Ее ноги дрожали, колени подгибались. Наверное, он прав. Она нашла полотенца, которые прислал на берег Прафрок, и снова взяла все сразу.
Право, ей следует сказать Прафроку, что им требуется еще одно полотенце. Для Пирса. Но, лежа на скале, Линнет вынуждена была признать, что ей нравится снимать одно полотенце со своего тела и отдавать ему. А то и два.
Это заставляло его смотреть на нее. А ее чувствовать себя живой так остро, словно кровь пела в ее жилах.
Вот почему ее мать пребывала в таком радостном возбуждении, собираясь на свидания со своими поклонниками. Видимо, она предвкушала все эти ощущения. Бедная мама.
Линнет повернулась на бок в своем гнездышке из полотенец, вспомнив, как смеялась ее мать. Должно быть, Розалин не могла жить без эмоций, которые Линнет испытывала рядом с Пирсом. Точно так же, как и отец Пирса не мог жить без опиума.
Что ж, это все объясняет.
И Пирс прав: она так и не простила свою мать за то, что та предпочитала общество посторонних мужчин собственной дочери. В достаточной степени, чтобы отправиться дождливой ночью на свидание – они так и не узнали, с кем именно, – и погибнуть, когда карета перевернулась.

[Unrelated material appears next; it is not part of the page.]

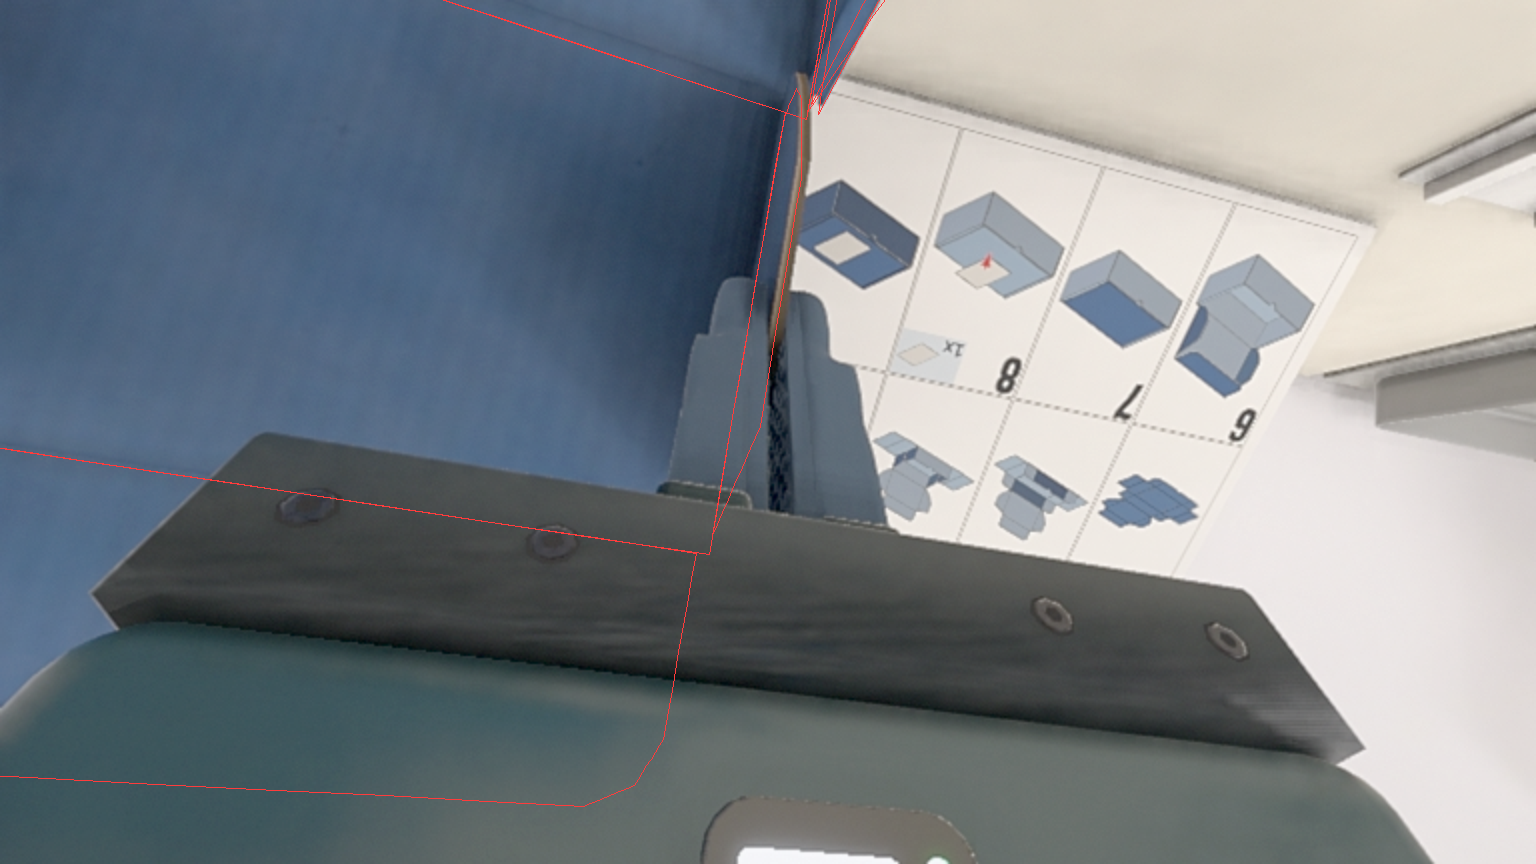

«Я бы никогда так не поступила», – подумала Линнет. Никогда… но это не значит, что она не понимает свою мать. Теперь, когда каждое прикосновение Пирса воспламеняет ее кровь.

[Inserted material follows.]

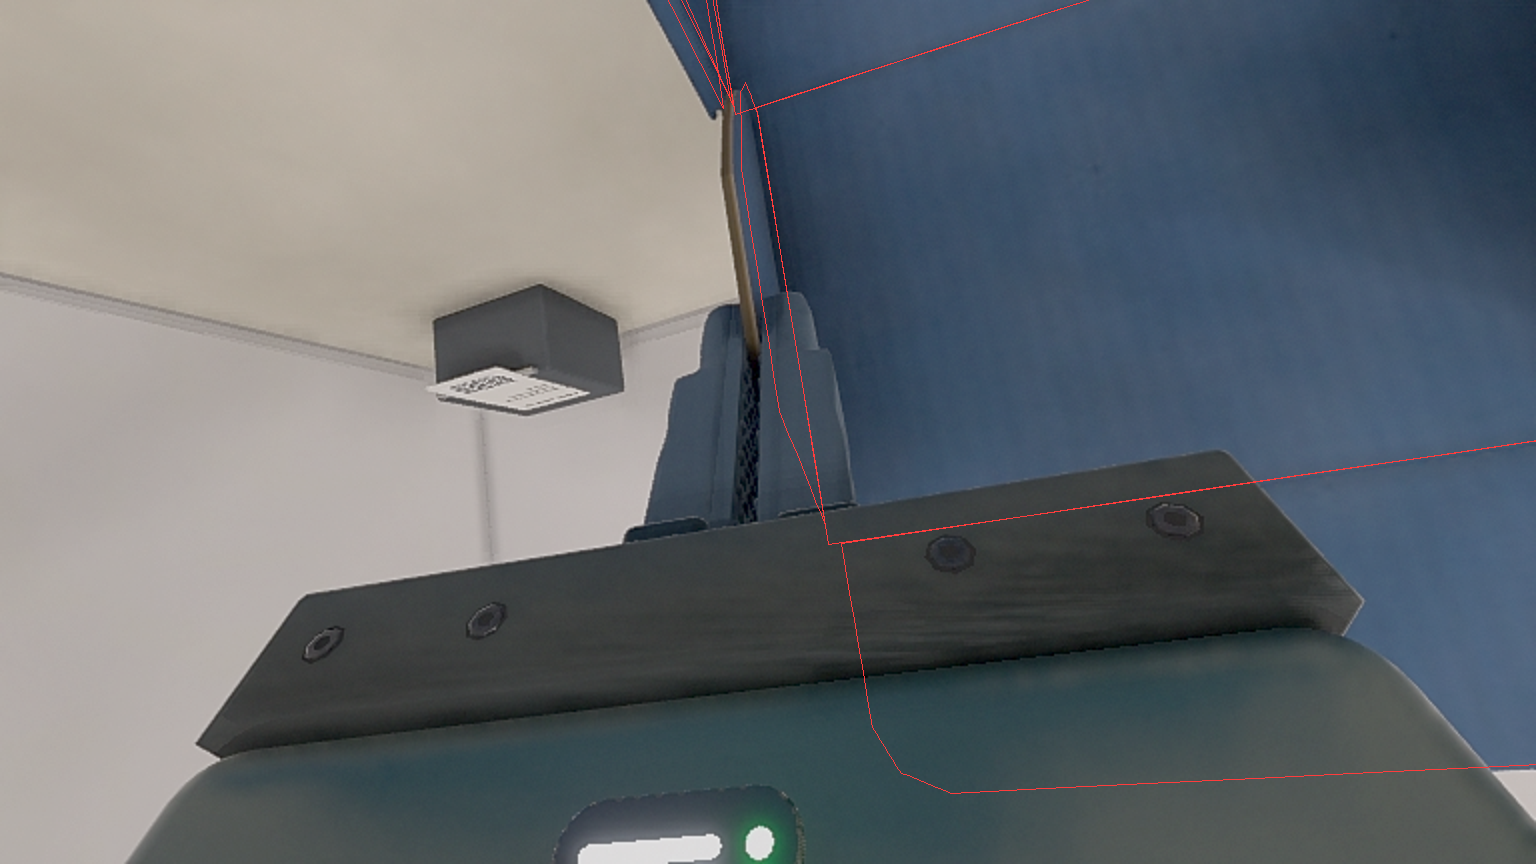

Пустота в ее груди, холодная, как океанская вода, стала затягиваться и отступать.
– Люблю тебя, – прошептала Линнет, обращаясь к ветру, приносившему запах моря, к теплой скале, на которой она лежала, и к памяти своей матери.

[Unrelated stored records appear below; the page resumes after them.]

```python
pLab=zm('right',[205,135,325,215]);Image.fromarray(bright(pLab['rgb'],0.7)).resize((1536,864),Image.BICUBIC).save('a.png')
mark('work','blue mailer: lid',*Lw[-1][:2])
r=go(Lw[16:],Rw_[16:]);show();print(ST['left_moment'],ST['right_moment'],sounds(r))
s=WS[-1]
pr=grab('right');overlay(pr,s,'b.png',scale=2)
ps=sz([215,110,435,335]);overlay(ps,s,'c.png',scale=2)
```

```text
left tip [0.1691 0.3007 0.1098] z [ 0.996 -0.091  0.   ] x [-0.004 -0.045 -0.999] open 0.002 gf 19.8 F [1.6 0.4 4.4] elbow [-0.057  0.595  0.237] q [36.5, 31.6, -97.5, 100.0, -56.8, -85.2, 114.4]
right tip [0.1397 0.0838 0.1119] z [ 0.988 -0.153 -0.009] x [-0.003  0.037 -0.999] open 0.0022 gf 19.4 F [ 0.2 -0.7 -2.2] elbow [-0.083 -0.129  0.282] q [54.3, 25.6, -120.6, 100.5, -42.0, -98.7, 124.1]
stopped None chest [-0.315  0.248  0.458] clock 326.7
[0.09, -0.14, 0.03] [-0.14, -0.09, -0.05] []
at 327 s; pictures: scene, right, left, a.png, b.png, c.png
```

Подошел Пирс, с которого стекала вода, капнув ей на лицо.
– Может, поделитесь со мной одним из этих полотенец? И пожалуйста, не обращайте внимания, что мое тело намного больше вашего.
Линнет вытащила полотенце из-под головы и протянула ему.
– Мне нужно еще одно, – сказал он, вытирая голову.
Она дала ему полотенце, обернутое вокруг ее ног.
– Вы хоть знаете, сколько людей страдают заболеваниями, от которых отваливаются пальцы ног?
Линнет удивленно моргнула.
– С моими пальцами все в порядке.
В его взгляде было что-то коварное и вместе с тем примитивное, что вызвало отклик во всем ее теле. Она чувствовала себя, как рабыня, лежащая у ног раджи, покорная и безвольная.
– Дайте мне другое полотенце, – потребовал он.
Линнет не спешила, вытаскивая полотенце из-под себя, словно разворачивала подарок. Ей не нужно было опускать глаза, чтобы знать, что ее соски напряглись, натянув мокрую ткань. И не надо было поднимать взгляд, чтобы знать, что он пожирает ее глазами.
Бросив полотенце Пирсу, она улеглась на скалу, подложив руки под голову.
Он стал вытираться, глядя на нее без всякого стеснения и понятия о приличиях.
– Вы, – произнес он наконец, обернув полотенце вокруг талии, – самая… – Он осекся, вскинув голову. – Проклятие!